WHAT a jolly jape it should be for England in Liechtenstein tomorrow, but should we really be allowing those nasty Turks to come to Sunderland's Stadium of Light next week?

Following the furore over the regime in Zimbabwe, which wrecked the England cricketers' chances of winning the World Cup, there is a deathly silence about the Turks visiting this country.

Yet Turkey is being lambasted for impeding the progress of the war in Iraq by refusing to allow access to American troops.

Still, this is the untouchable sport of football, opium of the masses, we are talking about, not some minority pursuit which can easily be used as a political pawn without causing an uprising.

David Beckham is probably preparing even now to stir up disenchantment with Turkey among his men and use it to England's advantage.

I can hear him articulating his pre-match exhortation: "Let us give these dastardly Turks the thrashing of their lives and send them back whence they came, wishing they had granted the run of their land to the coalition's noble warriors."

It should, of course, be a grand occasion for Sunderland fans starved of quality football this season. And hopefully their team's inability to test West Ham goalkeeper David James last Saturday will not leave him rusty for his competitive England debut.

He shouldn't have too much to do against Liechtenstein either, although Beckham has warned fans expecting a bucketful of goals that the match is a potential banana skin.

This sounds like a pathetic example of getting your excuses in first. But we've had enough of those. After the performances against Macedonia and Australia anything less than a four-goal margin against this assortment of plumbers, wine-makers and coach drivers should not be tolerated.

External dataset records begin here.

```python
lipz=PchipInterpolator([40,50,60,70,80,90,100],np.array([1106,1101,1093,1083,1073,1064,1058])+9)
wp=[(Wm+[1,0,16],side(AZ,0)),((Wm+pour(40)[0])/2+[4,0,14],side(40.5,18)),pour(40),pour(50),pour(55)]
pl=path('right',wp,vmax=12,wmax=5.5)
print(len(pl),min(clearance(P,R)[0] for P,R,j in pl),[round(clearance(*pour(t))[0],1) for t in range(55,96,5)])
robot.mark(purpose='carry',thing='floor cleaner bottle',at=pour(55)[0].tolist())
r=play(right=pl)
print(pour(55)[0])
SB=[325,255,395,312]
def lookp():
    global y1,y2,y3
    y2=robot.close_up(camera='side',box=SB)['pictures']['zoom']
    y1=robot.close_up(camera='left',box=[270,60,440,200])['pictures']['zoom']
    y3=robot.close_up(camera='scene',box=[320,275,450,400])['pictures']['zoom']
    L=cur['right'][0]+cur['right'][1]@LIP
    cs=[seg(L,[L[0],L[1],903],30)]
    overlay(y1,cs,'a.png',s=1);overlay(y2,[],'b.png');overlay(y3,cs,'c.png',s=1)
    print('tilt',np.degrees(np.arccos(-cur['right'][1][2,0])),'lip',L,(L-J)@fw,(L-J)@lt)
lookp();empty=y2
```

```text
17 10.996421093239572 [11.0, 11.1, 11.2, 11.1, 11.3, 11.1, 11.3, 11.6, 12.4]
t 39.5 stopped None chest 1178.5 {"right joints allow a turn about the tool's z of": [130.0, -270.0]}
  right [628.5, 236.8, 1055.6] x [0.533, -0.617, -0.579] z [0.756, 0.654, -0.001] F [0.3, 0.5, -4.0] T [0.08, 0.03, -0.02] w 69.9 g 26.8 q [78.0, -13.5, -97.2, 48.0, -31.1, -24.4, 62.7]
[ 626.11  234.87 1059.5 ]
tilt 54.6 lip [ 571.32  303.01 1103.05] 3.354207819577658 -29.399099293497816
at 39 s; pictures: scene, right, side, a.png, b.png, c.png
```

WHAT'S happening to the weather? At this rate the cricket season will be starting on dustbowls up and down the land, and they've started watering at Aintree.

Just think of all those times the Grand National field has been reduced to a handful of finishers because the rest have sunk up to their fetlocks in the Aintree clarts.

The Durham cricketers could be forgiven for thinking it's just a continuation of the conspiracy which dogged them last season.

They went to South Africa on a pre-season tour, but as things turned out they might as well have gone to South Shields. This time they booked three days at Old Trafford's indoor school this week, only to find they could have stopped at home and practised outdoors.

In fact, they could be playing now without recourse to the multitude of sweaters traditionally required at the Riverside in mid-April. But this time they are being made to wait until April 23 for a start at Taunton, which will no doubt be the signal for a downpour of biblical proportions.

THE going is nearly always "Yielding" in Ireland, which means to say it's like a peat bog. But assuming they've also had it drier than usual, Lansdowne Road should provide a perfect surface for top-quality rugby on Sunday.

It will be Dublin's first Grand Slam showdown because the only other time Ireland have staged one was in Belfast in 1948, when they beat Wales.

In fact, the away team has never won the final match in the Five or Six Nations when the Grand Slam has been at stake for both sides, and England's defeat at Murrayfield in 1990 still rankles with some us.

I chiefly remember Scotland's negativity that day, when collapsing scrums seemed to be part of their strategy, and given a boggy surface some Irish teams of the past would have relished sticking the ball up their jumpers and denying England the chance to play.

But not this lot. They can't hope to overpower England, or to out-kick them with Jonny Wilkinson on top form, so they have to create some space for the brilliant Brian O'Driscoll.

It promises to be an occasion well worthy of a glass or two of Guinness. In fact, Dublin will surely run dry if the Irish win, but it is time for England to cast off their reputation for choking on the big occasions away from home. Other than a dash of O'Driscoll magic, only passion can beat them, and they have enough old hands in their ranks to overcome that.

ONE of many disappointments in cricket's World Cup was that it failed to shed any light on who is the world's best all-rounder.

Neither Jacques Kallis nor Shaun Pollock hit form, Chris Cairns was unfit to bowl, and statistics suggest the top all-rounder in the tournament was Canada's John Davison.

Andrew Flintoff might have rivalled him given better support, but England should now have no doubt that specialists win one-day internationals, not the bits and pieces all-rounders they were packing the side with two years ago. That's why there should be no more talk of giving the captaincy to Adam Hollioake. It should go to Michael Vaughan.